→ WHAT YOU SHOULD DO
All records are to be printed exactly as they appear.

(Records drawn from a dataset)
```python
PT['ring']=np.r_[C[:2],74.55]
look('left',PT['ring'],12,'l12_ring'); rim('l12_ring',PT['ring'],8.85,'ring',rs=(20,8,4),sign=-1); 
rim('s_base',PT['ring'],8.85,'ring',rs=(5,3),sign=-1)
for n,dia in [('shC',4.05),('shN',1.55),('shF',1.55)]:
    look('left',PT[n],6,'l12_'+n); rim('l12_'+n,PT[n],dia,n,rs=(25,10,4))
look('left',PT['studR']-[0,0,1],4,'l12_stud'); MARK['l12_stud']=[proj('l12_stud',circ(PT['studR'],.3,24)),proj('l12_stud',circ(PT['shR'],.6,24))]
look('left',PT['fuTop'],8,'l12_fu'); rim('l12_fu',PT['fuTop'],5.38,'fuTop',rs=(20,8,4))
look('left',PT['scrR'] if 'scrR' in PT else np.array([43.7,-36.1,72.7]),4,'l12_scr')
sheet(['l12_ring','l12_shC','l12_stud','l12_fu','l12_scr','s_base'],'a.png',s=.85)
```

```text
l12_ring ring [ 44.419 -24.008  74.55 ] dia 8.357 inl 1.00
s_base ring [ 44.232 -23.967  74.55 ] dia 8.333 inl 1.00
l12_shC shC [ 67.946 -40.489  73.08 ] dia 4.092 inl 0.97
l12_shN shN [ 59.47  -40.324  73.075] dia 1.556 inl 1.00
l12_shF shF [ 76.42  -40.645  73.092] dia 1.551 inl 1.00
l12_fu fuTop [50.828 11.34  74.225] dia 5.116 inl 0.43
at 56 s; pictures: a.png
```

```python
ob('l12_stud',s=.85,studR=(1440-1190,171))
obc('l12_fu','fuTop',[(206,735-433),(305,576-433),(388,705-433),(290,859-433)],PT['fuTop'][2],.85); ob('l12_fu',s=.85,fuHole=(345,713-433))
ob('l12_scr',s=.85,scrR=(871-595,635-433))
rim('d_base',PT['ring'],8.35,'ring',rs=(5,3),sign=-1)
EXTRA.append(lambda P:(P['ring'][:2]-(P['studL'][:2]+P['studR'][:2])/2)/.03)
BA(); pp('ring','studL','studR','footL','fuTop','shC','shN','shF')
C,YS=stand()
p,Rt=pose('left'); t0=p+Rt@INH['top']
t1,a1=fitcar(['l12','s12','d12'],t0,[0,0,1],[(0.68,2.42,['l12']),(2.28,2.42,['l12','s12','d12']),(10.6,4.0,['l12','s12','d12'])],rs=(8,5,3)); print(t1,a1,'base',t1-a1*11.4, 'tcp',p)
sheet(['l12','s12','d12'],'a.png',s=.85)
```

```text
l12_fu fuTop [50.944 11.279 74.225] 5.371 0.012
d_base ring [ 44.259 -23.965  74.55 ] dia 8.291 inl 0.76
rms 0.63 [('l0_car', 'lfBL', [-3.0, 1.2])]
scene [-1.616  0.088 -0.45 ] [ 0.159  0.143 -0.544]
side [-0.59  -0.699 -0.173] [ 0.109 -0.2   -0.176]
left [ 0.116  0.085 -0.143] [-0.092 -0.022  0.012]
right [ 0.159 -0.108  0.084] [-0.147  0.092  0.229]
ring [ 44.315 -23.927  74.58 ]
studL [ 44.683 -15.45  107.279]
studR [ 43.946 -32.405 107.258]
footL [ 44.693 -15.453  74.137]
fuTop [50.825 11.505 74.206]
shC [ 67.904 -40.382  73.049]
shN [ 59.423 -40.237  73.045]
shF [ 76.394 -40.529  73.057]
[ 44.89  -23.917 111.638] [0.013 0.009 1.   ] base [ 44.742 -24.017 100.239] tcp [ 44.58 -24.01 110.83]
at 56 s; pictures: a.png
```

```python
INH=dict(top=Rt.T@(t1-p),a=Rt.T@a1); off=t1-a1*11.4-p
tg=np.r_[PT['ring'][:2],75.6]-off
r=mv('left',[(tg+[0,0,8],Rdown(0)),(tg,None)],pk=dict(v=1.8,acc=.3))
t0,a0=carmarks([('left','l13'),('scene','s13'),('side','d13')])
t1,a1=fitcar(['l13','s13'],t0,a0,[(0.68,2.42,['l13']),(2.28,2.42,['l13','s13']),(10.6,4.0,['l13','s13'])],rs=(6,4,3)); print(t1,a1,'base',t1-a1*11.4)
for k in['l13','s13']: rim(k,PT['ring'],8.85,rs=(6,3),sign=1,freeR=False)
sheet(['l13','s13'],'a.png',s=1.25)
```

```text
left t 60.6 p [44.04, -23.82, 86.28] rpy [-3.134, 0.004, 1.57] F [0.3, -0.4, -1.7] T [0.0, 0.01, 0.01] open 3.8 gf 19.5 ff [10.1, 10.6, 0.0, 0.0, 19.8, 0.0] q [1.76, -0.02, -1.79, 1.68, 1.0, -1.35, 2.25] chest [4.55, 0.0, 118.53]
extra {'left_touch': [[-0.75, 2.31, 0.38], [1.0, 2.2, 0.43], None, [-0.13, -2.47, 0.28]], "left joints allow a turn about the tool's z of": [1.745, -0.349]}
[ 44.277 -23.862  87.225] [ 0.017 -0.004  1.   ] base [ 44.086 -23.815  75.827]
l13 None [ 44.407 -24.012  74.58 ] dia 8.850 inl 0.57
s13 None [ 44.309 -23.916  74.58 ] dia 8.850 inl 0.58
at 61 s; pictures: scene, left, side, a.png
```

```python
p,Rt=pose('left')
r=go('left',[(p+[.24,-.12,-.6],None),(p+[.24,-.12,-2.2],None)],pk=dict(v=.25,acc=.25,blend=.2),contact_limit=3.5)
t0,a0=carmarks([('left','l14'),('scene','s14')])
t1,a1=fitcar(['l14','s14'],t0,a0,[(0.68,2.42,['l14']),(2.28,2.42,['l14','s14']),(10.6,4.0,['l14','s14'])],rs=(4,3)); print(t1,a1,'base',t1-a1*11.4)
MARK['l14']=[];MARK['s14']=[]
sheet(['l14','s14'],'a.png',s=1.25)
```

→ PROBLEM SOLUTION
```python
PT['ring']=np.r_[C[:2],74.55]
look('left',PT['ring'],12,'l12_ring'); rim('l12_ring',PT['ring'],8.85,'ring',rs=(20,8,4),sign=-1); 
rim('s_base',PT['ring'],8.85,'ring',rs=(5,3),sign=-1)
for n,dia in [('shC',4.05),('shN',1.55),('shF',1.55)]:
    look('left',PT[n],6,'l12_'+n); rim('l12_'+n,PT[n],dia,n,rs=(25,10,4))
look('left',PT['studR']-[0,0,1],4,'l12_stud'); MARK['l12_stud']=[proj('l12_stud',circ(PT['studR'],.3,24)),proj('l12_stud',circ(PT['shR'],.6,24))]
look('left',PT['fuTop'],8,'l12_fu'); rim('l12_fu',PT['fuTop'],5.38,'fuTop',rs=(20,8,4))
look('left',PT['scrR'] if 'scrR' in PT else np.array([43.7,-36.1,72.7]),4,'l12_scr')
sheet(['l12_ring','l12_shC','l12_stud','l12_fu','l12_scr','s_base'],'a.png',s=.85)
```

```text
l12_ring ring [ 44.419 -24.008  74.55 ] dia 8.357 inl 1.00
s_base ring [ 44.232 -23.967  74.55 ] dia 8.333 inl 1.00
l12_shC shC [ 67.946 -40.489  73.08 ] dia 4.092 inl 0.97
l12_shN shN [ 59.47  -40.324  73.075] dia 1.556 inl 1.00
l12_shF shF [ 76.42  -40.645  73.092] dia 1.551 inl 1.00
l12_fu fuTop [50.828 11.34  74.225] dia 5.116 inl 0.43
at 56 s; pictures: a.png
```

```python
ob('l12_stud',s=.85,studR=(1440-1190,171))
obc('l12_fu','fuTop',[(206,735-433),(305,576-433),(388,705-433),(290,859-433)],PT['fuTop'][2],.85); ob('l12_fu',s=.85,fuHole=(345,713-433))
ob('l12_scr',s=.85,scrR=(871-595,635-433))
rim('d_base',PT['ring'],8.35,'ring',rs=(5,3),sign=-1)
EXTRA.append(lambda P:(P['ring'][:2]-(P['studL'][:2]+P['studR'][:2])/2)/.03)
BA(); pp('ring','studL','studR','footL','fuTop','shC','shN','shF')
C,YS=stand()
p,Rt=pose('left'); t0=p+Rt@INH['top']
t1,a1=fitcar(['l12','s12','d12'],t0,[0,0,1],[(0.68,2.42,['l12']),(2.28,2.42,['l12','s12','d12']),(10.6,4.0,['l12','s12','d12'])],rs=(8,5,3)); print(t1,a1,'base',t1-a1*11.4, 'tcp',p)
sheet(['l12','s12','d12'],'a.png',s=.85)
```

```text
l12_fu fuTop [50.944 11.279 74.225] 5.371 0.012
d_base ring [ 44.259 -23.965  74.55 ] dia 8.291 inl 0.76
rms 0.63 [('l0_car', 'lfBL', [-3.0, 1.2])]
scene [-1.616  0.088 -0.45 ] [ 0.159  0.143 -0.544]
side [-0.59  -0.699 -0.173] [ 0.109 -0.2   -0.176]
left [ 0.116  0.085 -0.143] [-0.092 -0.022  0.012]
right [ 0.159 -0.108  0.084] [-0.147  0.092  0.229]
ring [ 44.315 -23.927  74.58 ]
studL [ 44.683 -15.45  107.279]
studR [ 43.946 -32.405 107.258]
footL [ 44.693 -15.453  74.137]
fuTop [50.825 11.505 74.206]
shC [ 67.904 -40.382  73.049]
shN [ 59.423 -40.237  73.045]
shF [ 76.394 -40.529  73.057]
[ 44.89  -23.917 111.638] [0.013 0.009 1.   ] base [ 44.742 -24.017 100.239] tcp [ 44.58 -24.01 110.83]
at 56 s; pictures: a.png
```

```python
INH=dict(top=Rt.T@(t1-p),a=Rt.T@a1); off=t1-a1*11.4-p
tg=np.r_[PT['ring'][:2],75.6]-off
r=mv('left',[(tg+[0,0,8],Rdown(0)),(tg,None)],pk=dict(v=1.8,acc=.3))
t0,a0=carmarks([('left','l13'),('scene','s13'),('side','d13')])
t1,a1=fitcar(['l13','s13'],t0,a0,[(0.68,2.42,['l13']),(2.28,2.42,['l13','s13']),(10.6,4.0,['l13','s13'])],rs=(6,4,3)); print(t1,a1,'base',t1-a1*11.4)
for k in['l13','s13']: rim(k,PT['ring'],8.85,rs=(6,3),sign=1,freeR=False)
sheet(['l13','s13'],'a.png',s=1.25)
```

```text
left t 60.6 p [44.04, -23.82, 86.28] rpy [-3.134, 0.004, 1.57] F [0.3, -0.4, -1.7] T [0.0, 0.01, 0.01] open 3.8 gf 19.5 ff [10.1, 10.6, 0.0, 0.0, 19.8, 0.0] q [1.76, -0.02, -1.79, 1.68, 1.0, -1.35, 2.25] chest [4.55, 0.0, 118.53]
extra {'left_touch': [[-0.75, 2.31, 0.38], [1.0, 2.2, 0.43], None, [-0.13, -2.47, 0.28]], "left joints allow a turn about the tool's z of": [1.745, -0.349]}
[ 44.277 -23.862  87.225] [ 0.017 -0.004  1.   ] base [ 44.086 -23.815  75.827]
l13 None [ 44.407 -24.012  74.58 ] dia 8.850 inl 0.57
s13 None [ 44.309 -23.916  74.58 ] dia 8.850 inl 0.58
at 61 s; pictures: scene, left, side, a.png
```

```python
p,Rt=pose('left')
r=go('left',[(p+[.24,-.12,-.6],None),(p+[.24,-.12,-2.2],None)],pk=dict(v=.25,acc=.25,blend=.2),contact_limit=3.5)
t0,a0=carmarks([('left','l14'),('scene','s14')])
t1,a1=fitcar(['l14','s14'],t0,a0,[(0.68,2.42,['l14']),(2.28,2.42,['l14','s14']),(10.6,4.0,['l14','s14'])],rs=(4,3)); print(t1,a1,'base',t1-a1*11.4)
MARK['l14']=[];MARK['s14']=[]
sheet(['l14','s14'],'a.png',s=1.25)
```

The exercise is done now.